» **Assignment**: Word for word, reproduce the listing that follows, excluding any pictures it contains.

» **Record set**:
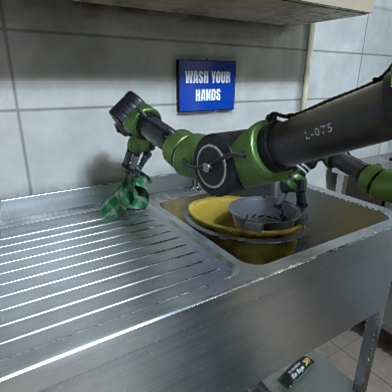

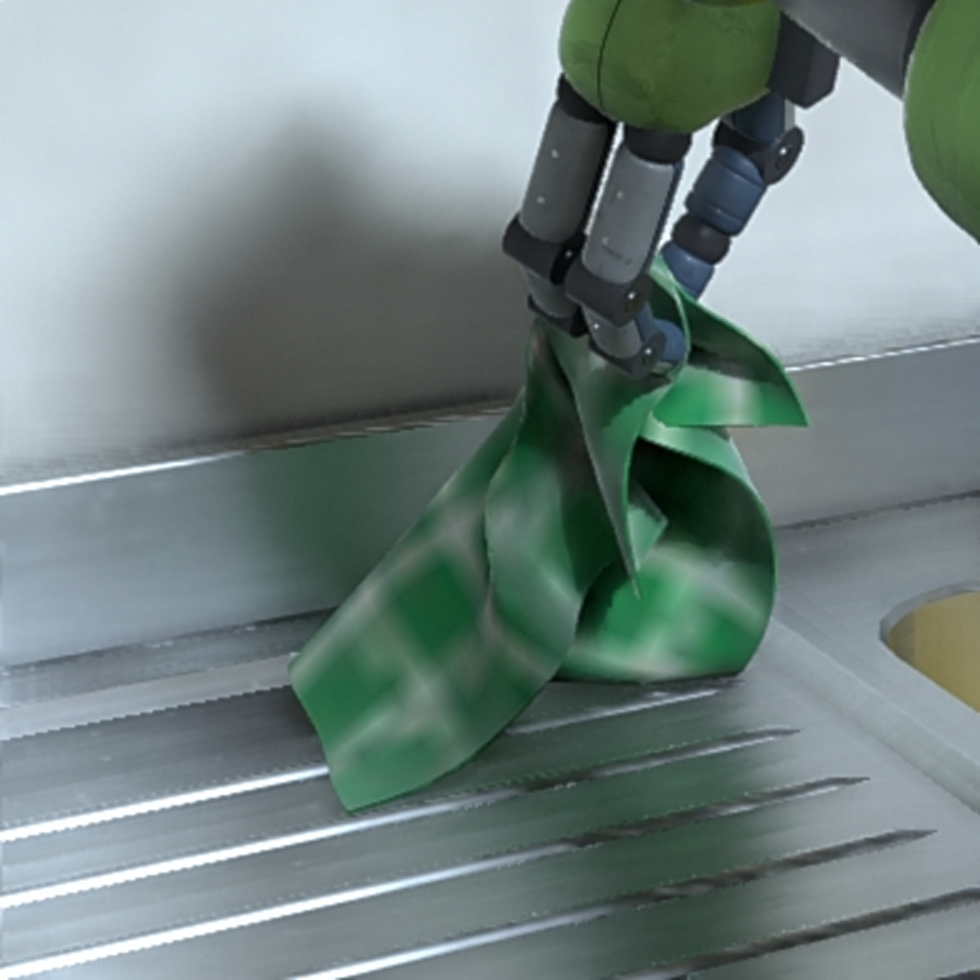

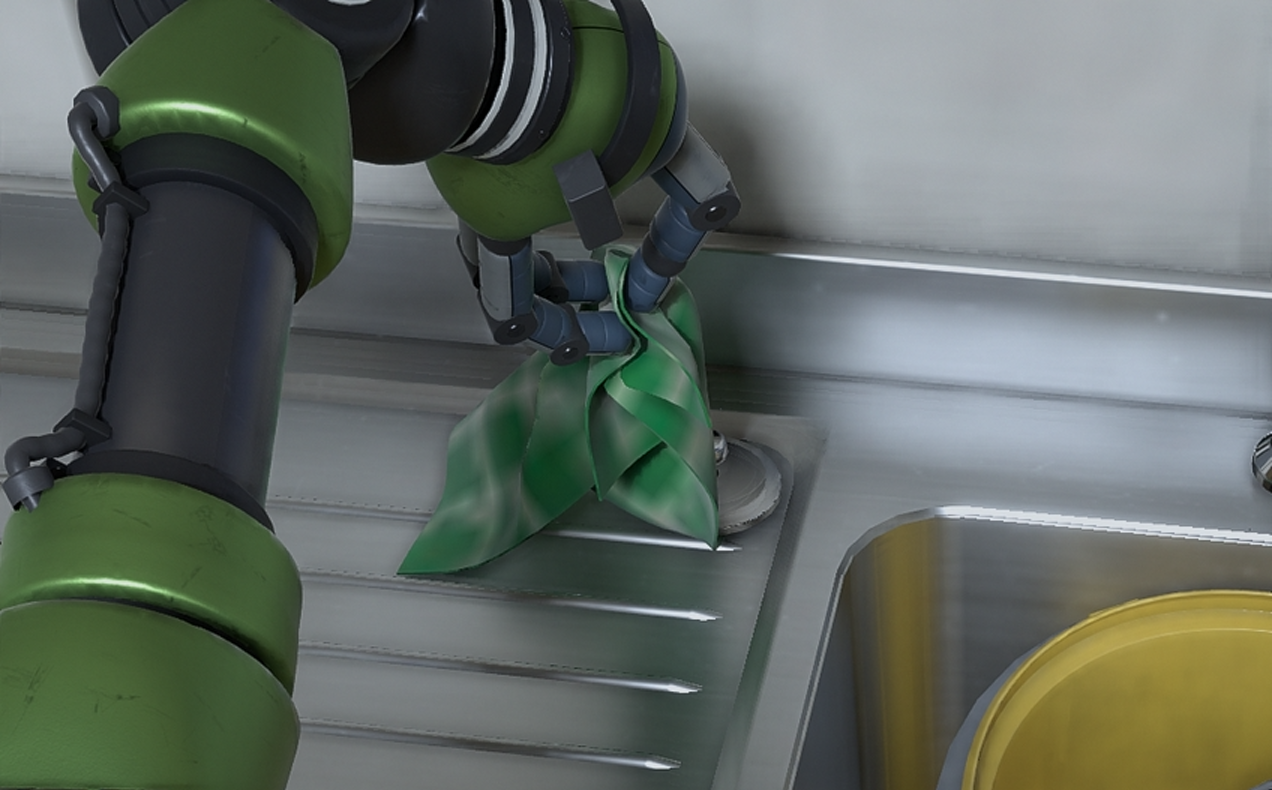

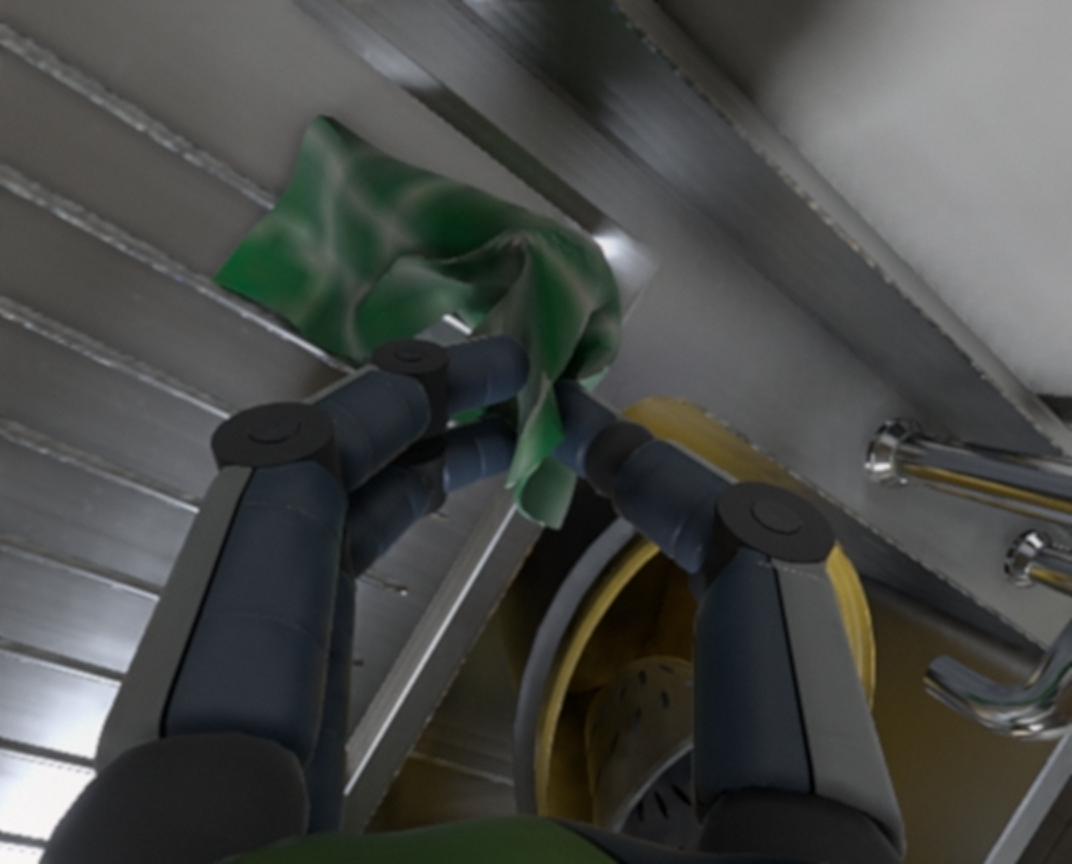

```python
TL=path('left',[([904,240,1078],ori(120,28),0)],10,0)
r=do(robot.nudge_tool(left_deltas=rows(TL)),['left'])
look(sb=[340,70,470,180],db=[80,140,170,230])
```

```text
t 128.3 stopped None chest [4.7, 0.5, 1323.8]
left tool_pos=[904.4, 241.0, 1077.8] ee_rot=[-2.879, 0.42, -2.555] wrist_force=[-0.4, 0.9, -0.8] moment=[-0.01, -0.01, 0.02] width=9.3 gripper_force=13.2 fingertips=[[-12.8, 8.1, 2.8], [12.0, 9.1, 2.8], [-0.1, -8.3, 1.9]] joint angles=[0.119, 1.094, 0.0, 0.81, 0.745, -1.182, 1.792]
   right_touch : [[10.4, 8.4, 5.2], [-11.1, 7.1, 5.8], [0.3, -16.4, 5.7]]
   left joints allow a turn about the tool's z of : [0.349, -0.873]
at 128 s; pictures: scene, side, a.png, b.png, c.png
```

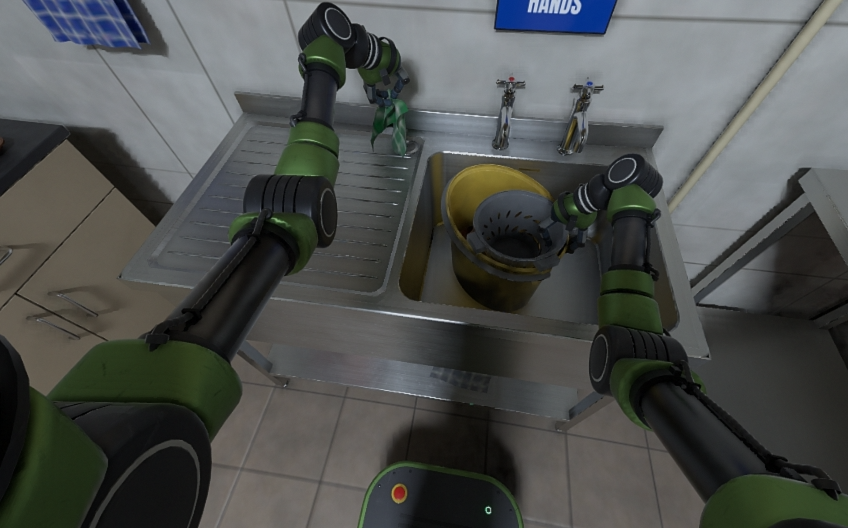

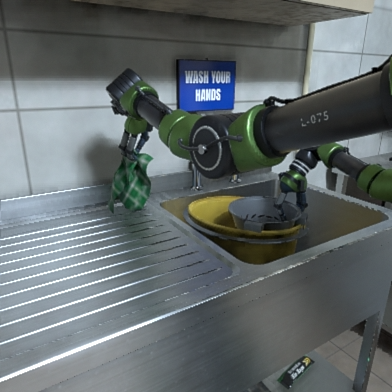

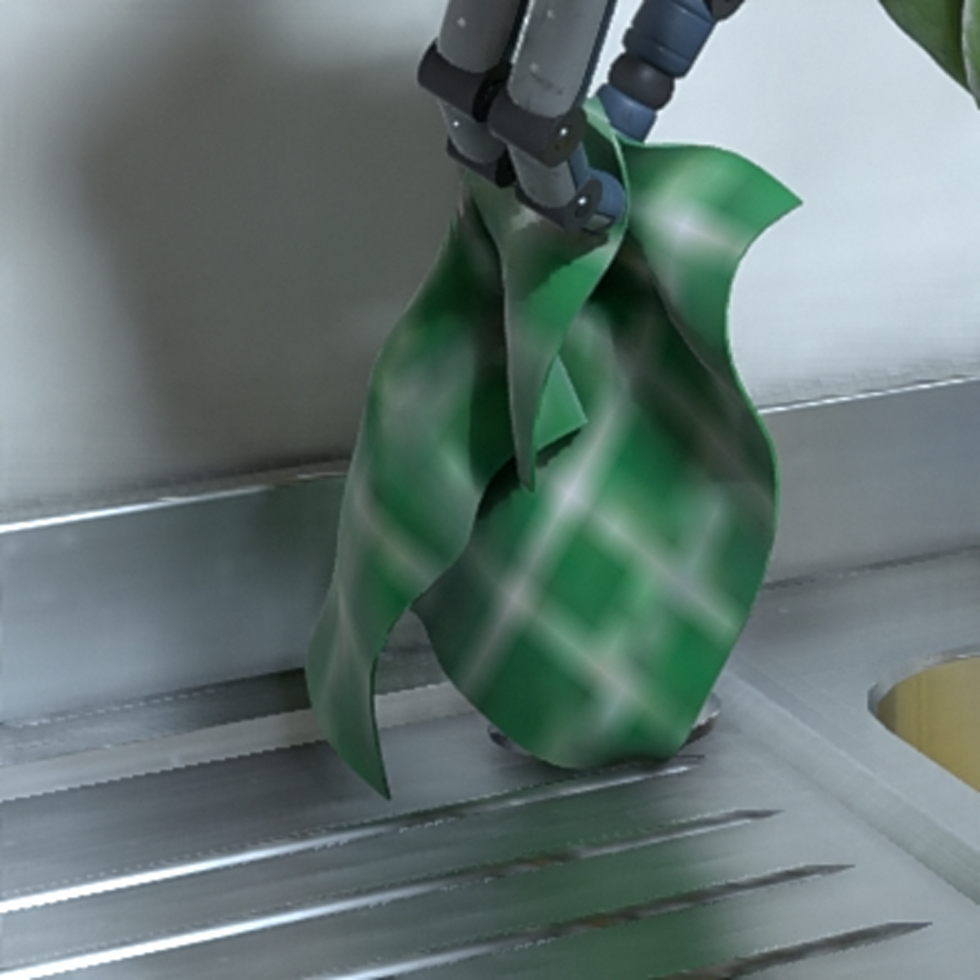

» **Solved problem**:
```python
TL=path('left',[([904,240,1078],ori(120,28),0)],10,0)
r=do(robot.nudge_tool(left_deltas=rows(TL)),['left'])
look(sb=[340,70,470,180],db=[80,140,170,230])
```

```text
t 128.3 stopped None chest [4.7, 0.5, 1323.8]
left tool_pos=[904.4, 241.0, 1077.8] ee_rot=[-2.879, 0.42, -2.555] wrist_force=[-0.4, 0.9, -0.8] moment=[-0.01, -0.01, 0.02] width=9.3 gripper_force=13.2 fingertips=[[-12.8, 8.1, 2.8], [12.0, 9.1, 2.8], [-0.1, -8.3, 1.9]] joint angles=[0.119, 1.094, 0.0, 0.81, 0.745, -1.182, 1.792]
   right_touch : [[10.4, 8.4, 5.2], [-11.1, 7.1, 5.8], [0.3, -16.4, 5.7]]
   left joints allow a turn about the tool's z of : [0.349, -0.873]
at 128 s; pictures: scene, side, a.png, b.png, c.png
```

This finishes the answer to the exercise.